(湖南科技大學 湖南 湘潭 411201)
沅水流域北通巴蜀,南抵粵桂,西扼滇黔,是出入滇黔的最便捷的水路通道,這條水運交通要道不僅促進了西南地區與中原的交流,同時,也促成了沅水流域兩岸里耶、洪江、托口、茶恫、浦市、大江口、阻市等一批碼頭重鎮的形成,這些古鎮依賴沉水的干支流相互交流,內外物資的運輸,構成了一個相互依存、聯系緊密的沿玩水流域城鎮體系。[1]本文從流域文化線路的視角,對比同流域的兩個古鎮建筑群體的空間形態,進行分析。
古鎮空間形態的形成與進一步發展變化,與其歷史文化、地理環境、交通變遷、經濟發展、技術進步、城鎮規模等多種因素有關,是內外動力共同作用的結果,從本質上來說古鎮空間形態的演進是不斷適應城鎮功能變化的過程,體現出古鎮形態演變的復雜性。[2]

根據縣志和相關資料推測其演變過程。西漢至隋時期初建聚落,這一時期黔城規模很小,沒有筑城池,結構松散。唐至元時期始筑城池,此時已初具規模,城區主要分布在龍標山周圍。

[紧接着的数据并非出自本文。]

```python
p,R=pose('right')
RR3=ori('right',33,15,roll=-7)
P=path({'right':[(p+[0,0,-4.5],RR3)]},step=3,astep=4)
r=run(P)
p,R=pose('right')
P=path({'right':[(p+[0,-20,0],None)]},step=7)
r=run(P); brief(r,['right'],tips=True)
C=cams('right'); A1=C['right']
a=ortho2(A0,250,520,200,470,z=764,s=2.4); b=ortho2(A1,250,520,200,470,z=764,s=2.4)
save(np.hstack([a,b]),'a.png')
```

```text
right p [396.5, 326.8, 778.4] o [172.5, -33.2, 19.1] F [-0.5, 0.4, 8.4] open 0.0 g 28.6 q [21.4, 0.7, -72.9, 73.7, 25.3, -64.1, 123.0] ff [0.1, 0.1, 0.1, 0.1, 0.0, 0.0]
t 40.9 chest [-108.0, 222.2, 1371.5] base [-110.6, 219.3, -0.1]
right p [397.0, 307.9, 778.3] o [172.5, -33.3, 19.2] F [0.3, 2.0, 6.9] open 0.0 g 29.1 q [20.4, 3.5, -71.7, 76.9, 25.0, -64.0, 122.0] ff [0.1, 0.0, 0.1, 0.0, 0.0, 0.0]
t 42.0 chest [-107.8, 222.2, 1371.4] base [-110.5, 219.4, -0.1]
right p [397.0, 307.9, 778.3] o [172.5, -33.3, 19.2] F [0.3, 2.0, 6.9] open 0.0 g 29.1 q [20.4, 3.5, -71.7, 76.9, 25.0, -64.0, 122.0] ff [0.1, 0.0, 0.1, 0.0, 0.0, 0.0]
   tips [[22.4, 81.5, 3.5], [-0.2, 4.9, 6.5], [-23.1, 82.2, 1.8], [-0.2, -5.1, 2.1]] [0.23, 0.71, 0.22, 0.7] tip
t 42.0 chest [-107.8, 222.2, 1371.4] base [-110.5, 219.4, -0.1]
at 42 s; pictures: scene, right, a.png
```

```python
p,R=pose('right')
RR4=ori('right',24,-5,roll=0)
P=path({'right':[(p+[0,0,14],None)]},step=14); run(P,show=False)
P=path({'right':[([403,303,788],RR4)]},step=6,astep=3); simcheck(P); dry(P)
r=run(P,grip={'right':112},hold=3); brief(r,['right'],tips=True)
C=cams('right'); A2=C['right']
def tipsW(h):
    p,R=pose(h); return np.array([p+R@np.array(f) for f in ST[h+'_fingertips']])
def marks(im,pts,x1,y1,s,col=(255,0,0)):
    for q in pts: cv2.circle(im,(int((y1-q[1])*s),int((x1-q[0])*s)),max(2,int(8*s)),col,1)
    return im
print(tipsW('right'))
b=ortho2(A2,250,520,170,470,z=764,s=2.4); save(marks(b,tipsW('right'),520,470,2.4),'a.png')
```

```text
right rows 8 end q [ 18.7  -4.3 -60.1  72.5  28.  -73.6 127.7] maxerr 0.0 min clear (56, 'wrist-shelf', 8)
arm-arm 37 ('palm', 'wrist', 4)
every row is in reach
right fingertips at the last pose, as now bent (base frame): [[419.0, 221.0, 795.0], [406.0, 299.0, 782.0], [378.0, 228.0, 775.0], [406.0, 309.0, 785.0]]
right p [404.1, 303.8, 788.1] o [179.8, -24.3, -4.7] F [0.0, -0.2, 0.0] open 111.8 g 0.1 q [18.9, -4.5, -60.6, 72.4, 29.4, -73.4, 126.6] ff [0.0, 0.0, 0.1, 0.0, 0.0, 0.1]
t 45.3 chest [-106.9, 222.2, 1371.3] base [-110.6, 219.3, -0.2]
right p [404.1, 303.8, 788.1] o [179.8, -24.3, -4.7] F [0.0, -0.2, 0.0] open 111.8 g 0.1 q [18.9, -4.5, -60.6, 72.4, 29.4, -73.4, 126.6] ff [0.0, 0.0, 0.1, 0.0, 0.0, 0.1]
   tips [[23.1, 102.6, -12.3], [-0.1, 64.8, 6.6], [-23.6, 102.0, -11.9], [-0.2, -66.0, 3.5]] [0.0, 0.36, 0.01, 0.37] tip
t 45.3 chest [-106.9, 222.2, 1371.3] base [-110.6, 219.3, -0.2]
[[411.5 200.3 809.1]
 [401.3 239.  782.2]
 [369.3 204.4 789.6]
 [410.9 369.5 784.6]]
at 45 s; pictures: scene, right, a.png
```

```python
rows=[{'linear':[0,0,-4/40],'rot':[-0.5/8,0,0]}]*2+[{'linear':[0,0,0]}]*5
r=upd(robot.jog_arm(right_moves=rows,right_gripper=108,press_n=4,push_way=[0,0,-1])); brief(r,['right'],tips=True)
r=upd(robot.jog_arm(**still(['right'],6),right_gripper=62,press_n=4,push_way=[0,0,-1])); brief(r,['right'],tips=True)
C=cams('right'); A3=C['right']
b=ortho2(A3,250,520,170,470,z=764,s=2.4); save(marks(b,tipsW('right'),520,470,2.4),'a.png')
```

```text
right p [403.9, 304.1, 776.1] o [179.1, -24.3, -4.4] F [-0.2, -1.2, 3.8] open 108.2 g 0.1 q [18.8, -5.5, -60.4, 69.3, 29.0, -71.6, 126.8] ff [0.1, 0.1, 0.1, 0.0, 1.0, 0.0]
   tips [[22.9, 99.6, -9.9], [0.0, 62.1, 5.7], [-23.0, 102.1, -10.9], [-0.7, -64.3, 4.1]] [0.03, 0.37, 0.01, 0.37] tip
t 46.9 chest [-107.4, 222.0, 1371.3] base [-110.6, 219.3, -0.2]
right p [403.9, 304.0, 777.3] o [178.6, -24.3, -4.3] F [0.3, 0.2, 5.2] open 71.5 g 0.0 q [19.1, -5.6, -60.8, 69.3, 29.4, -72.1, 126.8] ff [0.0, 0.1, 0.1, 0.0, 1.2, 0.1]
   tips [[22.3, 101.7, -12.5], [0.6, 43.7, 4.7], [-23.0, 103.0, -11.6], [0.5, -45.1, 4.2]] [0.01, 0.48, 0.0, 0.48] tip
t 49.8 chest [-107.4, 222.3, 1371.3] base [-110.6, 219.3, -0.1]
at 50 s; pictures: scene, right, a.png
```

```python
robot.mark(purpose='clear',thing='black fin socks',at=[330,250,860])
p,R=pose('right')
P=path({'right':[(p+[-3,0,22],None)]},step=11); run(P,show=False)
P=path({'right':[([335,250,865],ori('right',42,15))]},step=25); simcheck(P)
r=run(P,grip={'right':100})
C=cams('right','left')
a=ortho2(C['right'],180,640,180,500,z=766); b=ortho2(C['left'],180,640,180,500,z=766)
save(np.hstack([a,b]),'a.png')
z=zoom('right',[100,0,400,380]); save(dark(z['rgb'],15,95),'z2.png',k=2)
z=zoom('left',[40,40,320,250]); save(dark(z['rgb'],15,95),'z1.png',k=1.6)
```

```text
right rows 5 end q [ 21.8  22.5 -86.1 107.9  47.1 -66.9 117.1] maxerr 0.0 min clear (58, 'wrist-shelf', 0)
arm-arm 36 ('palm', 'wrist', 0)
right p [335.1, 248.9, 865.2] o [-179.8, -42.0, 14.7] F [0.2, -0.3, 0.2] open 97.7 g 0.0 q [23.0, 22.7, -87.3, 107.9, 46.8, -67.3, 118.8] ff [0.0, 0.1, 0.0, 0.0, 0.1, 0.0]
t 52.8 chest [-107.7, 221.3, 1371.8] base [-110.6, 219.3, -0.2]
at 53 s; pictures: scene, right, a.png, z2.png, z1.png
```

(圖一)這時期的黔城主要城市職能是軍事防御;晚唐時期,為鞏固政權開始建造城防建筑。這一時期的古城具有一定的規模,開始建造公共建筑。據《黔陽縣志》記載,由于明正統十四年苗毀土墻,十五年重筑,并向東北展筑百七十丈約,建5門樓、哨堡。此時的國家局勢較為穩定,黔城開始發展商貿,形成了商業街出雛形。清至解放時期的黔城古城進入了經濟和建設的輝煌時期。十字軸線的空間格局基本形成,并產生了功能分區,并不斷擴建城域,在城池外也形成了具有規模的街道。
鎮遠古鎮地處云貴高原向湘西丘陵過渡斜坡地帶,地形為南北高,中間低。秦在鎮遠置鐔成縣,到元明清時期,人口增多城鎮不斷發展,至清代最鼎盛發展的時期,開始營造祠廟寺閣,商鋪會館。潕陽河將鎮遠縣城分為府城和衛城兩部分,北岸為舊府城,南岸為舊衛城,遠觀頗似太極圖。
沅水流域境內有豐富的水資源,地貌多樣,是城鎮發展的有利條件。由于各鎮所處資源條件、區位交通以及民族文化背景不同,古鎮的空間形態類型也豐富多樣。
1.一致的空間構成模式—“因水成市,枕河而居”。沅水流域古鎮空間形態的共性之處是與河相連,依河而生,由埠而市,由市而鎮,經歷了由小到大逐漸壯大的過程。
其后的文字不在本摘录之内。